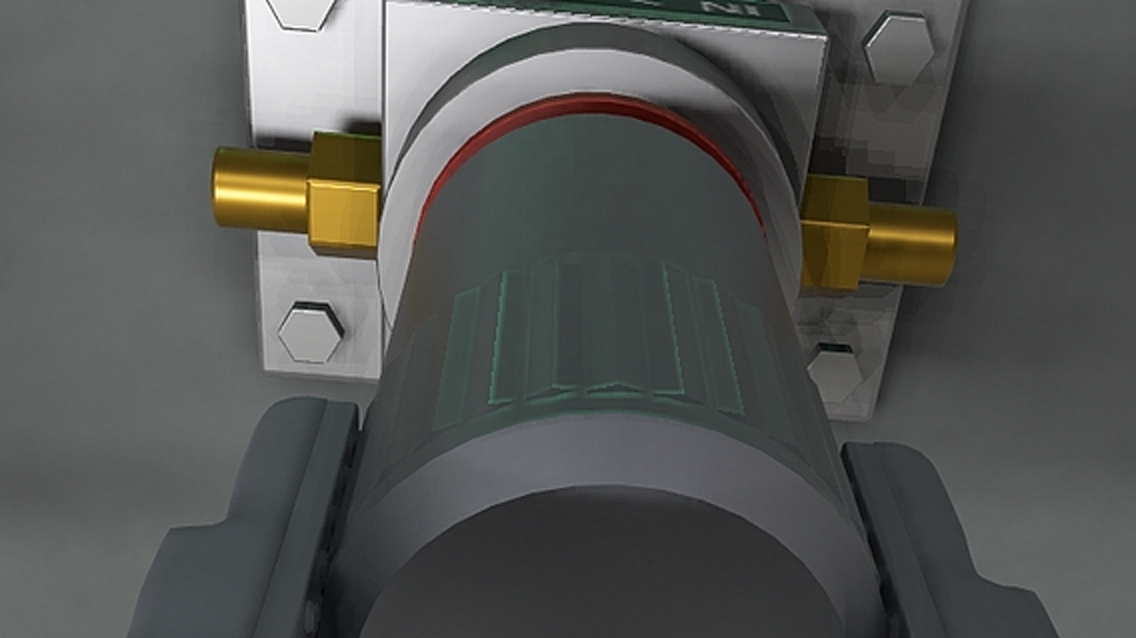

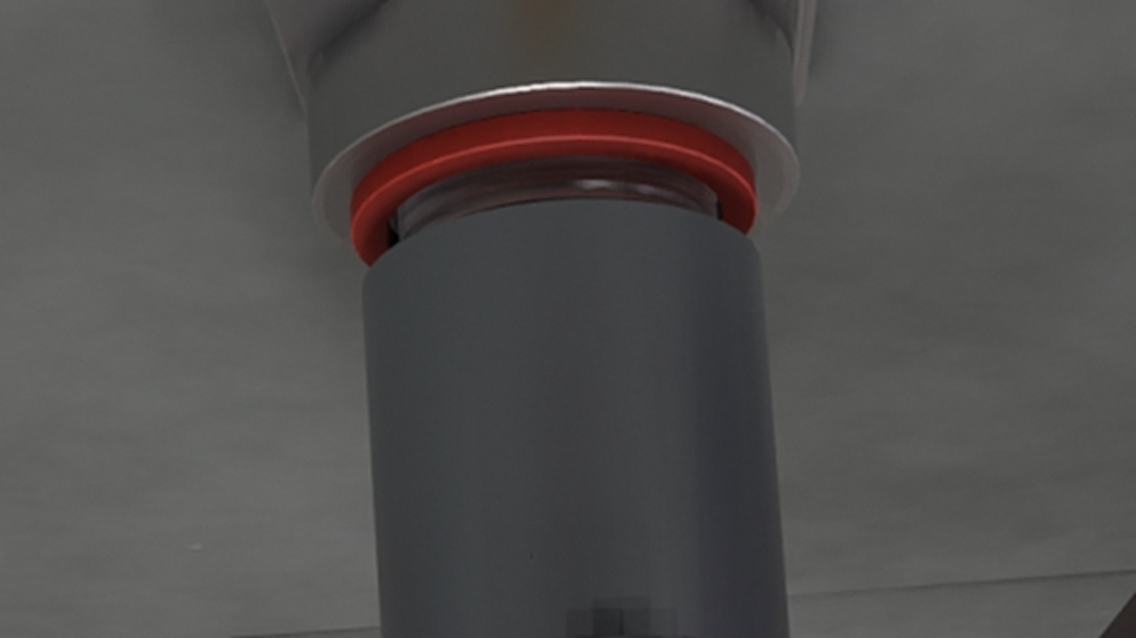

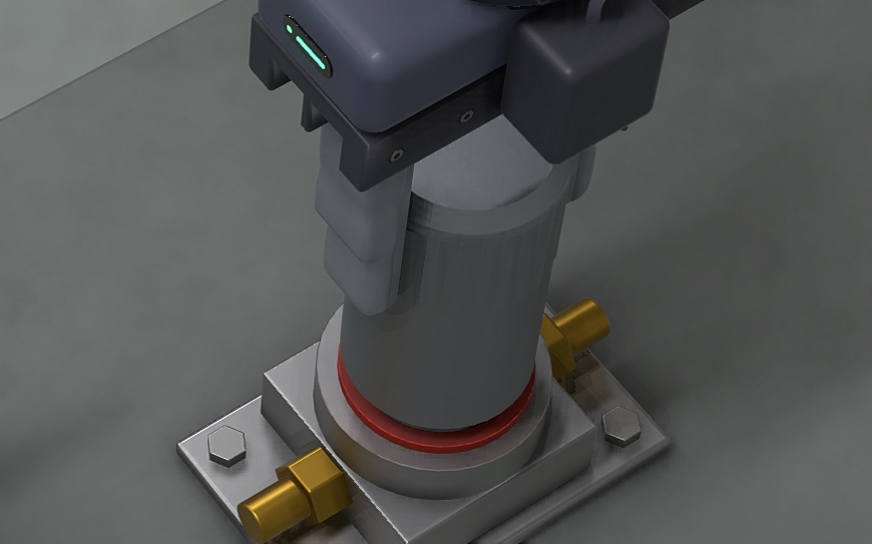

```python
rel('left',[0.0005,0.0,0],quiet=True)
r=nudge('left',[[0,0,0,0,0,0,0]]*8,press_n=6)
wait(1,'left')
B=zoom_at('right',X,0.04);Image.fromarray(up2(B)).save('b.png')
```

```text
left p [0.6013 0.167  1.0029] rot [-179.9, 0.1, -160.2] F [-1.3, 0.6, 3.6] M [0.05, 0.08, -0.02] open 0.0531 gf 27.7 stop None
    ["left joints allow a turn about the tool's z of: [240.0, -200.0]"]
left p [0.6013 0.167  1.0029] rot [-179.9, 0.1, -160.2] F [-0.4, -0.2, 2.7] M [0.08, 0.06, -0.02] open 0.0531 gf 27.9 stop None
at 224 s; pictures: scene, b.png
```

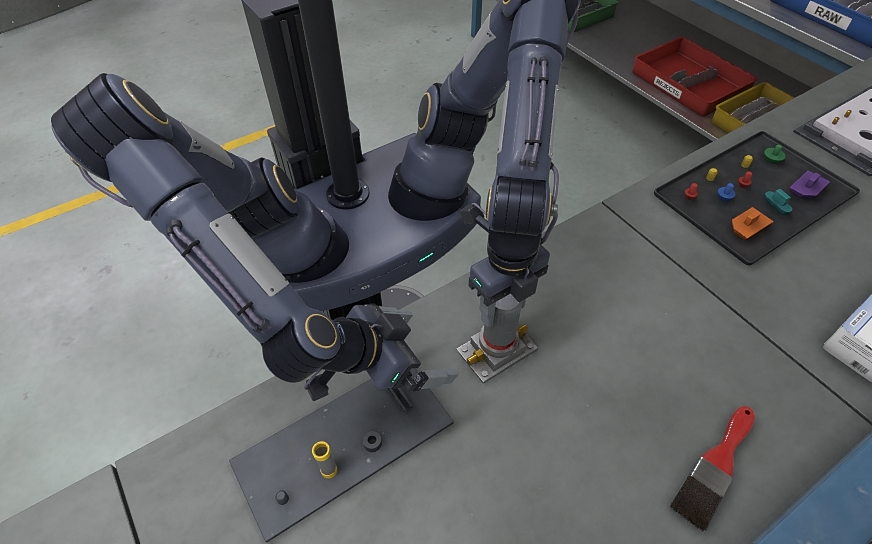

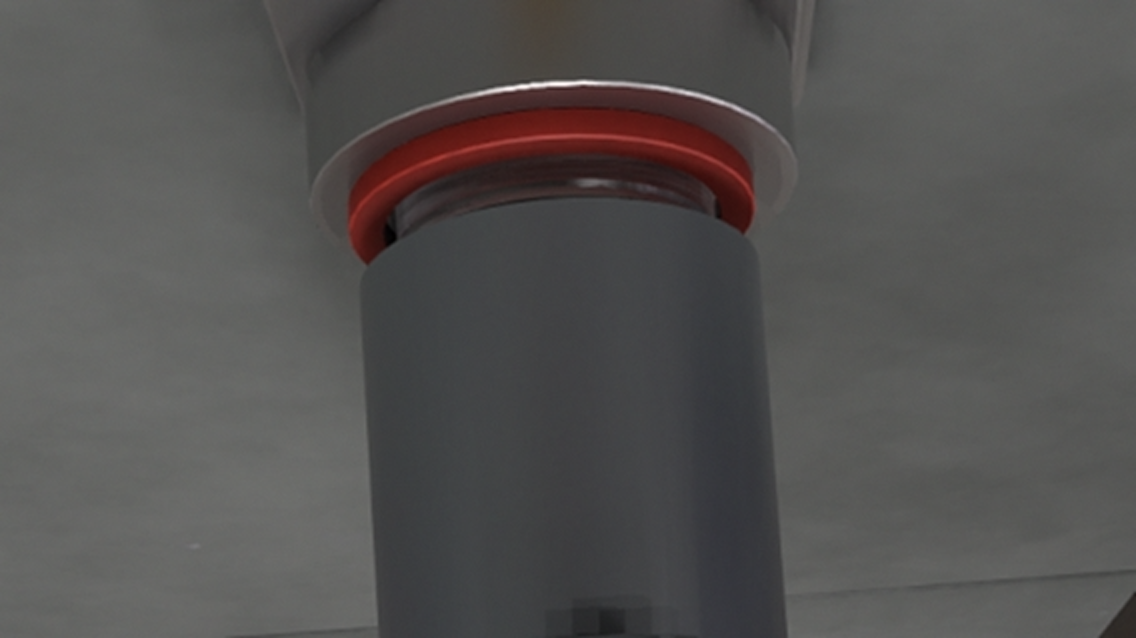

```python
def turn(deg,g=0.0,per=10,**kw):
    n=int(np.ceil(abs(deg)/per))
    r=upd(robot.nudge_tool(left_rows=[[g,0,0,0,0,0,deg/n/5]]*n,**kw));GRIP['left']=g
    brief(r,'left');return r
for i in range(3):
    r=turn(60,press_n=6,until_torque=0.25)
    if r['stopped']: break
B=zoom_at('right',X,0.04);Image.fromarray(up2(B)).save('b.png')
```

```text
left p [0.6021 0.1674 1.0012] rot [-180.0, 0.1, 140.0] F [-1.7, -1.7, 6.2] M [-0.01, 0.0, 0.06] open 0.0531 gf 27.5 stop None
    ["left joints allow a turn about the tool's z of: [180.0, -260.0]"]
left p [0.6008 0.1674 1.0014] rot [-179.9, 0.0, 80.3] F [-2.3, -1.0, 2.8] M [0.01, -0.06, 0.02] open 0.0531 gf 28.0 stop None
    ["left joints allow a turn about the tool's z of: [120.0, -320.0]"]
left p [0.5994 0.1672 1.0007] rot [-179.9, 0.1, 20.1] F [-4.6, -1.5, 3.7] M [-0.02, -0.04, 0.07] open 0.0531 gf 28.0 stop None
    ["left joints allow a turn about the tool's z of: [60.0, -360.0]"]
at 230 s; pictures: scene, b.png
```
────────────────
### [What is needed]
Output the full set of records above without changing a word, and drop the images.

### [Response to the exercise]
```python
rel('left',[0.0005,0.0,0],quiet=True)
r=nudge('left',[[0,0,0,0,0,0,0]]*8,press_n=6)
wait(1,'left')
B=zoom_at('right',X,0.04);Image.fromarray(up2(B)).save('b.png')
```

```text
left p [0.6013 0.167  1.0029] rot [-179.9, 0.1, -160.2] F [-1.3, 0.6, 3.6] M [0.05, 0.08, -0.02] open 0.0531 gf 27.7 stop None
    ["left joints allow a turn about the tool's z of: [240.0, -200.0]"]
left p [0.6013 0.167  1.0029] rot [-179.9, 0.1, -160.2] F [-0.4, -0.2, 2.7] M [0.08, 0.06, -0.02] open 0.0531 gf 27.9 stop None
at 224 s; pictures: scene, b.png
```



```python
def turn(deg,g=0.0,per=10,**kw):
    n=int(np.ceil(abs(deg)/per))
    r=upd(robot.nudge_tool(left_rows=[[g,0,0,0,0,0,deg/n/5]]*n,**kw));GRIP['left']=g
    brief(r,'left');return r
for i in range(3):
    r=turn(60,press_n=6,until_torque=0.25)
    if r['stopped']: break
B=zoom_at('right',X,0.04);Image.fromarray(up2(B)).save('b.png')
```

```text
left p [0.6021 0.1674 1.0012] rot [-180.0, 0.1, 140.0] F [-1.7, -1.7, 6.2] M [-0.01, 0.0, 0.06] open 0.0531 gf 27.5 stop None
    ["left joints allow a turn about the tool's z of: [180.0, -260.0]"]
left p [0.6008 0.1674 1.0014] rot [-179.9, 0.0, 80.3] F [-2.3, -1.0, 2.8] M [0.01, -0.06, 0.02] open 0.0531 gf 28.0 stop None
    ["left joints allow a turn about the tool's z of: [120.0, -320.0]"]
left p [0.5994 0.1672 1.0007] rot [-179.9, 0.1, 20.1] F [-4.6, -1.5, 3.7] M [-0.02, -0.04, 0.07] open 0.0531 gf 28.0 stop None
    ["left joints allow a turn about the tool's z of: [60.0, -360.0]"]
at 230 s; pictures: scene, b.png
```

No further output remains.